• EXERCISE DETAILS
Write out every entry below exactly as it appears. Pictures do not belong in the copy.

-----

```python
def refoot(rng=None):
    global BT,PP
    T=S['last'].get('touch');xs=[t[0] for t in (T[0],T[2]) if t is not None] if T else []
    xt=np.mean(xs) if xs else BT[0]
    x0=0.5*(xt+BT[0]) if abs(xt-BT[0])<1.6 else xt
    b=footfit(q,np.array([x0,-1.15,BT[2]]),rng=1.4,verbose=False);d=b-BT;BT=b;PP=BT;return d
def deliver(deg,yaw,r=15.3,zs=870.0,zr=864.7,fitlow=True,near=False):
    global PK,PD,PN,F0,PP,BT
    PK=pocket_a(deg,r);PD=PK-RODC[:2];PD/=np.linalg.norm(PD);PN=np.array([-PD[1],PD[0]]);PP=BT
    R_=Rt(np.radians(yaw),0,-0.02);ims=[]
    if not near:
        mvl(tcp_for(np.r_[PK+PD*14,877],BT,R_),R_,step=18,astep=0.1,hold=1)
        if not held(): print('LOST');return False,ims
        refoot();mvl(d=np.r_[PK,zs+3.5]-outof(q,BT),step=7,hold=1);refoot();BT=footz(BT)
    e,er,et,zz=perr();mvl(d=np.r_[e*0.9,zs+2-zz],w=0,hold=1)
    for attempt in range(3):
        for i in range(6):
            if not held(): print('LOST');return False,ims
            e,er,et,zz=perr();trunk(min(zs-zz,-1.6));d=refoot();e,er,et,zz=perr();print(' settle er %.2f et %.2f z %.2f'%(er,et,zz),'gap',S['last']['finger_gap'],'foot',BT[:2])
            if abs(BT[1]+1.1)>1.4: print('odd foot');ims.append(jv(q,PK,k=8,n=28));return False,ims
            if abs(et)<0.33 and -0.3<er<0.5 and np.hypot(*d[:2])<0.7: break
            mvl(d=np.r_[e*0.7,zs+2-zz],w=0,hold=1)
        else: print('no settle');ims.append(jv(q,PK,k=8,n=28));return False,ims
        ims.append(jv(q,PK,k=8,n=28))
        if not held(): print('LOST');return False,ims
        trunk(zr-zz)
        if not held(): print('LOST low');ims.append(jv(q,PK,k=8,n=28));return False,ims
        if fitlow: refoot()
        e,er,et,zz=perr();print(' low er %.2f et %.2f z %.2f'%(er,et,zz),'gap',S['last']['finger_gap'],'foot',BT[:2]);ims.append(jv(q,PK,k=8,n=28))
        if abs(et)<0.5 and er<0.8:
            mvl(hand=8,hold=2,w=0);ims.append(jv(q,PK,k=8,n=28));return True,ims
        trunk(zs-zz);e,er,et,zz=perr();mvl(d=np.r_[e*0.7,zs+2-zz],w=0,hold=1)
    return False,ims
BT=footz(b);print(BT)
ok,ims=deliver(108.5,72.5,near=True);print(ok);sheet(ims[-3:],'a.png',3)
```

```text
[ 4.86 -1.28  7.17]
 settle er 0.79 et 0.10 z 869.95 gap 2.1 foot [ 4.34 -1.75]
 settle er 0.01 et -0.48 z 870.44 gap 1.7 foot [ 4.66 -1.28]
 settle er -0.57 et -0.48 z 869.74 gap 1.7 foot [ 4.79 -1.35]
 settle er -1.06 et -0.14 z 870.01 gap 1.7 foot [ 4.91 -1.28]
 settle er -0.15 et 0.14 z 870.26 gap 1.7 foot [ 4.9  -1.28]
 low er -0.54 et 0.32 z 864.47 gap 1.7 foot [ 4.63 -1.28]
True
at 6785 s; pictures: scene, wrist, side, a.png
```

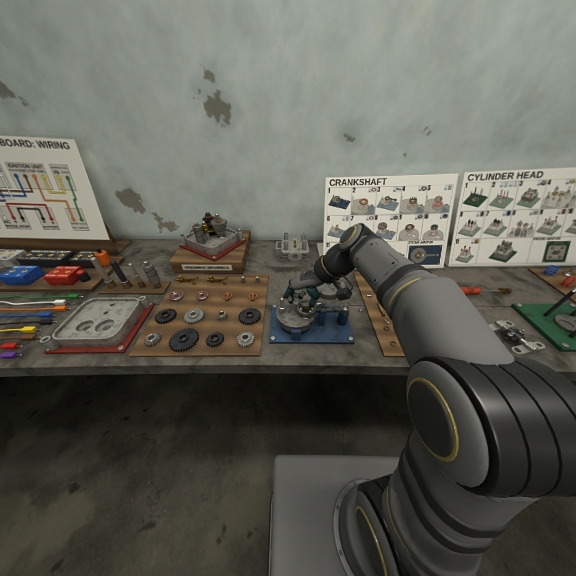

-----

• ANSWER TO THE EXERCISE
```python
def refoot(rng=None):
    global BT,PP
    T=S['last'].get('touch');xs=[t[0] for t in (T[0],T[2]) if t is not None] if T else []
    xt=np.mean(xs) if xs else BT[0]
    x0=0.5*(xt+BT[0]) if abs(xt-BT[0])<1.6 else xt
    b=footfit(q,np.array([x0,-1.15,BT[2]]),rng=1.4,verbose=False);d=b-BT;BT=b;PP=BT;return d
def deliver(deg,yaw,r=15.3,zs=870.0,zr=864.7,fitlow=True,near=False):
    global PK,PD,PN,F0,PP,BT
    PK=pocket_a(deg,r);PD=PK-RODC[:2];PD/=np.linalg.norm(PD);PN=np.array([-PD[1],PD[0]]);PP=BT
    R_=Rt(np.radians(yaw),0,-0.02);ims=[]
    if not near:
        mvl(tcp_for(np.r_[PK+PD*14,877],BT,R_),R_,step=18,astep=0.1,hold=1)
        if not held(): print('LOST');return False,ims
        refoot();mvl(d=np.r_[PK,zs+3.5]-outof(q,BT),step=7,hold=1);refoot();BT=footz(BT)
    e,er,et,zz=perr();mvl(d=np.r_[e*0.9,zs+2-zz],w=0,hold=1)
    for attempt in range(3):
        for i in range(6):
            if not held(): print('LOST');return False,ims
            e,er,et,zz=perr();trunk(min(zs-zz,-1.6));d=refoot();e,er,et,zz=perr();print(' settle er %.2f et %.2f z %.2f'%(er,et,zz),'gap',S['last']['finger_gap'],'foot',BT[:2])
            if abs(BT[1]+1.1)>1.4: print('odd foot');ims.append(jv(q,PK,k=8,n=28));return False,ims
            if abs(et)<0.33 and -0.3<er<0.5 and np.hypot(*d[:2])<0.7: break
            mvl(d=np.r_[e*0.7,zs+2-zz],w=0,hold=1)
        else: print('no settle');ims.append(jv(q,PK,k=8,n=28));return False,ims
        ims.append(jv(q,PK,k=8,n=28))
        if not held(): print('LOST');return False,ims
        trunk(zr-zz)
        if not held(): print('LOST low');ims.append(jv(q,PK,k=8,n=28));return False,ims
        if fitlow: refoot()
        e,er,et,zz=perr();print(' low er %.2f et %.2f z %.2f'%(er,et,zz),'gap',S['last']['finger_gap'],'foot',BT[:2]);ims.append(jv(q,PK,k=8,n=28))
        if abs(et)<0.5 and er<0.8:
            mvl(hand=8,hold=2,w=0);ims.append(jv(q,PK,k=8,n=28));return True,ims
        trunk(zs-zz);e,er,et,zz=perr();mvl(d=np.r_[e*0.7,zs+2-zz],w=0,hold=1)
    return False,ims
BT=footz(b);print(BT)
ok,ims=deliver(108.5,72.5,near=True);print(ok);sheet(ims[-3:],'a.png',3)
```

```text
[ 4.86 -1.28  7.17]
 settle er 0.79 et 0.10 z 869.95 gap 2.1 foot [ 4.34 -1.75]
 settle er 0.01 et -0.48 z 870.44 gap 1.7 foot [ 4.66 -1.28]
 settle er -0.57 et -0.48 z 869.74 gap 1.7 foot [ 4.79 -1.35]
 settle er -1.06 et -0.14 z 870.01 gap 1.7 foot [ 4.91 -1.28]
 settle er -0.15 et 0.14 z 870.26 gap 1.7 foot [ 4.9  -1.28]
 low er -0.54 et 0.32 z 864.47 gap 1.7 foot [ 4.63 -1.28]
True
at 6785 s; pictures: scene, wrist, side, a.png
```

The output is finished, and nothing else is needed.